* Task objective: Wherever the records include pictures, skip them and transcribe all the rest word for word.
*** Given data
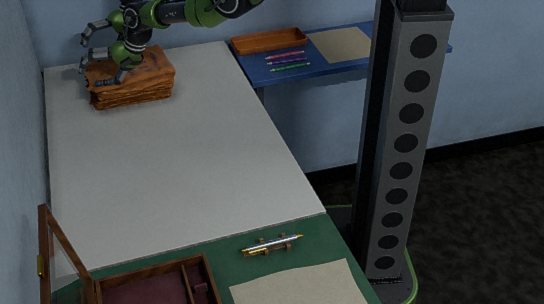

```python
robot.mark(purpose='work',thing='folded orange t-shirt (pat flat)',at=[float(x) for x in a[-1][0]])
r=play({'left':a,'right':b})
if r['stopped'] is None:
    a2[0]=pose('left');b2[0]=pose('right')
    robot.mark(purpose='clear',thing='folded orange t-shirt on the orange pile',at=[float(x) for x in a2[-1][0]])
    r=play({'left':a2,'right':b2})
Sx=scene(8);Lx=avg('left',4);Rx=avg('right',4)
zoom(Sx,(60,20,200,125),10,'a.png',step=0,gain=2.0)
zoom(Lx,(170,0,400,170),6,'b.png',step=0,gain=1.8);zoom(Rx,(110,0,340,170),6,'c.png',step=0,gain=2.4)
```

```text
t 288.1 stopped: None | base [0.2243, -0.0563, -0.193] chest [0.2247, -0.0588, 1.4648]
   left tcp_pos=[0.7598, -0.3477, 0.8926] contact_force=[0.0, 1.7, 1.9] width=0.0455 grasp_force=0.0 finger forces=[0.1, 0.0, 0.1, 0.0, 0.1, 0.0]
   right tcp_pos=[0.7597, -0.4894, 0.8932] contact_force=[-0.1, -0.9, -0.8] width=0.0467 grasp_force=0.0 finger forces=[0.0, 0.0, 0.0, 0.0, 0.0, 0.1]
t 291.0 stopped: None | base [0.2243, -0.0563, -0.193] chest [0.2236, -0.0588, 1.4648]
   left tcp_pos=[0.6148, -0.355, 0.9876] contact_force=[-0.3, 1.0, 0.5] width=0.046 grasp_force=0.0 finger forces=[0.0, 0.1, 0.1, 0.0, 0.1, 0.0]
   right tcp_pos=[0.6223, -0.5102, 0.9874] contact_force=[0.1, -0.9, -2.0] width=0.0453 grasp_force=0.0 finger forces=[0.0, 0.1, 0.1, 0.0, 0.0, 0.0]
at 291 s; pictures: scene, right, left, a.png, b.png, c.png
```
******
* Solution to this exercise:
```python
robot.mark(purpose='work',thing='folded orange t-shirt (pat flat)',at=[float(x) for x in a[-1][0]])
r=play({'left':a,'right':b})
if r['stopped'] is None:
    a2[0]=pose('left');b2[0]=pose('right')
    robot.mark(purpose='clear',thing='folded orange t-shirt on the orange pile',at=[float(x) for x in a2[-1][0]])
    r=play({'left':a2,'right':b2})
Sx=scene(8);Lx=avg('left',4);Rx=avg('right',4)
zoom(Sx,(60,20,200,125),10,'a.png',step=0,gain=2.0)
zoom(Lx,(170,0,400,170),6,'b.png',step=0,gain=1.8);zoom(Rx,(110,0,340,170),6,'c.png',step=0,gain=2.4)
```

```text
t 288.1 stopped: None | base [0.2243, -0.0563, -0.193] chest [0.2247, -0.0588, 1.4648]
   left tcp_pos=[0.7598, -0.3477, 0.8926] contact_force=[0.0, 1.7, 1.9] width=0.0455 grasp_force=0.0 finger forces=[0.1, 0.0, 0.1, 0.0, 0.1, 0.0]
   right tcp_pos=[0.7597, -0.4894, 0.8932] contact_force=[-0.1, -0.9, -0.8] width=0.0467 grasp_force=0.0 finger forces=[0.0, 0.0, 0.0, 0.0, 0.0, 0.1]
t 291.0 stopped: None | base [0.2243, -0.0563, -0.193] chest [0.2236, -0.0588, 1.4648]
   left tcp_pos=[0.6148, -0.355, 0.9876] contact_force=[-0.3, 1.0, 0.5] width=0.046 grasp_force=0.0 finger forces=[0.0, 0.1, 0.1, 0.0, 0.1, 0.0]
   right tcp_pos=[0.6223, -0.5102, 0.9874] contact_force=[0.1, -0.9, -2.0] width=0.0453 grasp_force=0.0 finger forces=[0.0, 0.1, 0.1, 0.0, 0.0, 0.0]
at 291 s; pictures: scene, right, left, a.png, b.png, c.png
```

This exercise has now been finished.